One day a friend in her fifties, feeling confident and beautiful, walked along the beach wearing a bikini. A young man came up behind her and then blanched when he saw her face.
“That’s when I knew I was middle-aged,” she said.
Many of us have moments like this, but we secretly remain confident, loving our crow’s feet, our gray hair, and our bodies.
And so a lot of us are laughing aloud at the moxie of Bridget in Helen Fielding’s new novel, Bridget Jones: Mad About the Boy.
Bridget, 51, now a widow and a single mother, is attempting to get out of the house and meet men. It is a jungle in clubs and on Twitter and she makes many faux pas. She tells “Leatherjacketman,” a man she meets at a club, that she hasn’t had sex in four and a half years. And when she is on a date with a younger man, he takes away her phone so she won’t tweet the whole date.
Reviewers hate this book, and why it should be reviewed in the first place–it’s light, it’s charming, it’s not literature–I do not know. It is not a comedy in the class of, say, Cathleen Schine’s The Three Weissmanns of Weissport, a retelling of Sense and Sensibility. If reviewers expect Bridget to be a role model, they are not good readers.
Jen Chaney at The Washington Post says,
While parenthood and profound loss may have forced Bridget to grow up in some ways, she hasn’t grown up much. And that’s one of this novel’s key problems. Readers may expect a middle-aged woman who has dealt with such loss to have lowered her narcissism levels a tad. Not Bridget Jones . . . or, pardon me, @JonesyBJ.
Bridget is middle-aged, not dead.
Bridget is still in what I call the flirt zone, and that, too, is a problem for some reviewers. One of Bridget’s suitors is 21 years younger, and of course we know it won’t last. But, as Bridget points out, younger men like older women because they’re “refreshingly not looking to them to be bread-winners and not thinking about babies any more.”
And Bridget says of the fifties:
It used to be the age of Germaine Greer’s ‘Invisible Woman,’ branded as non-viable, post-menopausal sitcom fodder. But now with the Talitha school of branding combined with Kim Cattrall, Julianne and Demi Moore, etc., is all starting to change!
Well, Ashton left Demi…but I like Bridget’s viewpoint.
Reading about middle-aged women is empowering for those of us who are middle-aged. Though women are believed not to age as well as men, that is probably a power thing: we’re still doing everything we’ve always done, just as middle-aged men are. And, frankly, we want to read about people our age now and then. Young men and women can be…well…boring…if very sweet.
I have enjoyed other novels about aging women.
In Monica Dickens’ The Winds of Heaven, Louise Bickford, a 57-year-old widow, spends part of each year living with each of her three daughters. (Thank God I didn’t reproduce, though I’ll probably regret it in old age.) She spends the winter at a hotel owned by a friend who doesn’t want her.
In London, which seems unbearably exciting and sophisticated to Louise, she waits in a tea room for her daughter, wishing she were more attractive.
“Louise was always much concerned with how people were thinking of her and summing her up; not knowing that a small, middle-aged woman with stubby features and hair no longer brown and not yet grey usually goes unnoticed.”
But she does attract Gordon, a fat mystery writer, whom she meets in a tea room.
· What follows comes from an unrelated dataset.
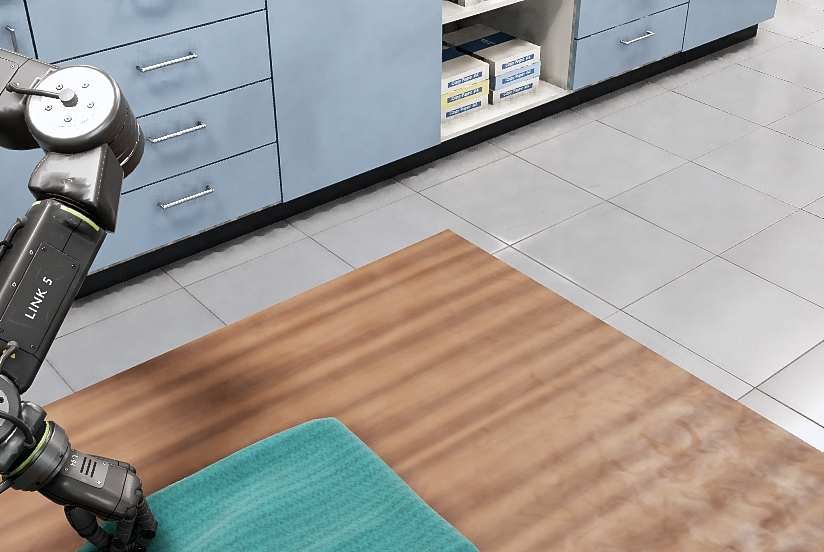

She has read his books. They become good friends.
And Louise gradually finds herself. This is a charming comedy-drama, not great literature, but entertaining.
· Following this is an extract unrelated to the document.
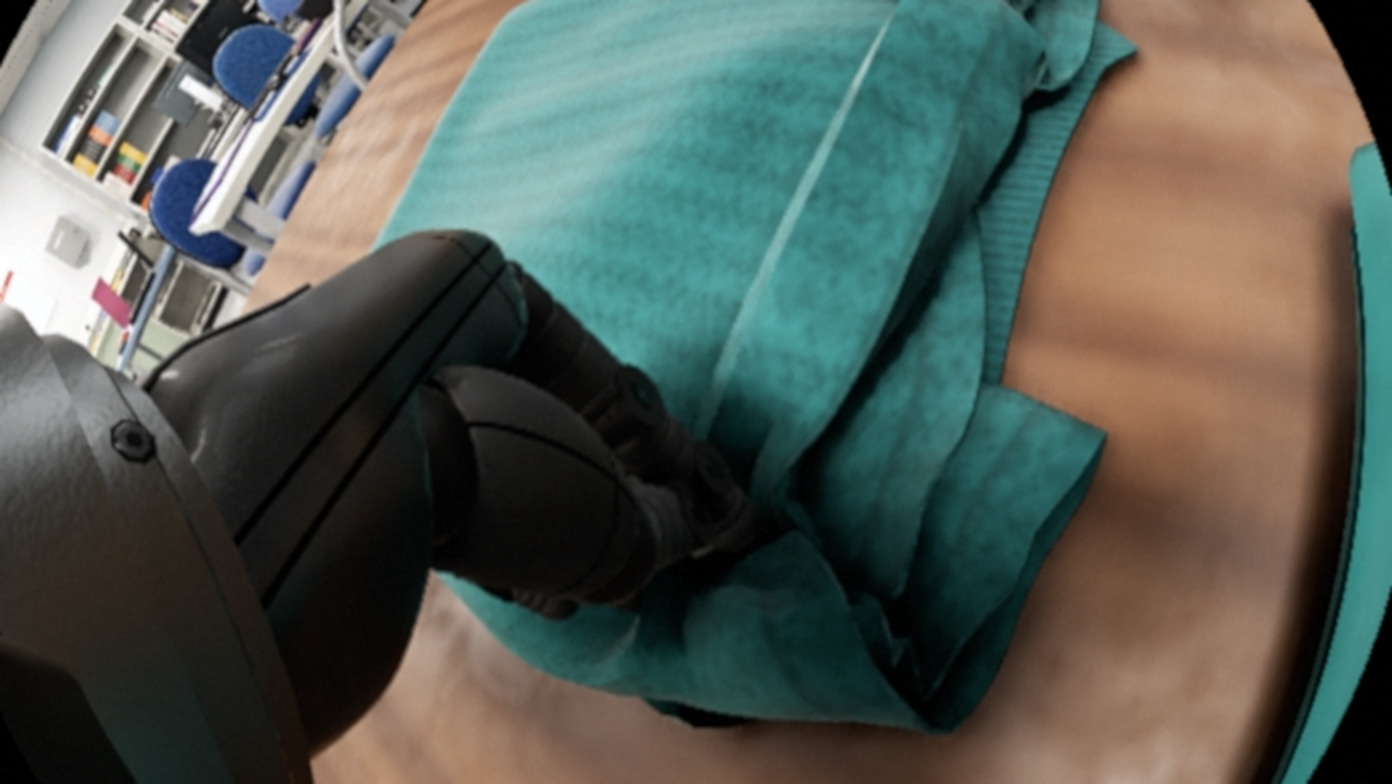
Of course Colette’s Julie de Carneilhan is great literature, not a pop novel. Julie, the beautiful heroine, in her early forties, still regrets her divorce from her second husband, Herbert. Her brother tells her that people will talk if she goes out partying with her younger boyfriend, Coco, while Herbert is very ill.
Julie asks, “Am I expected to put on mourning in advance for a man who was unfaithful to me for eight years and has been married again for another three?”
She is bitter but deeply cares for Herbert, and has a revelation when she visits him. This is a graceful, lyrical novel about the consequences of divorce.
I’m always interested in “middle-aged” literature. So what are your favorite books about middle age and old age? (And I don’t mean that book about menopause that recommends we have an orgasm a day to stay healthy. I’m still laughing about that.)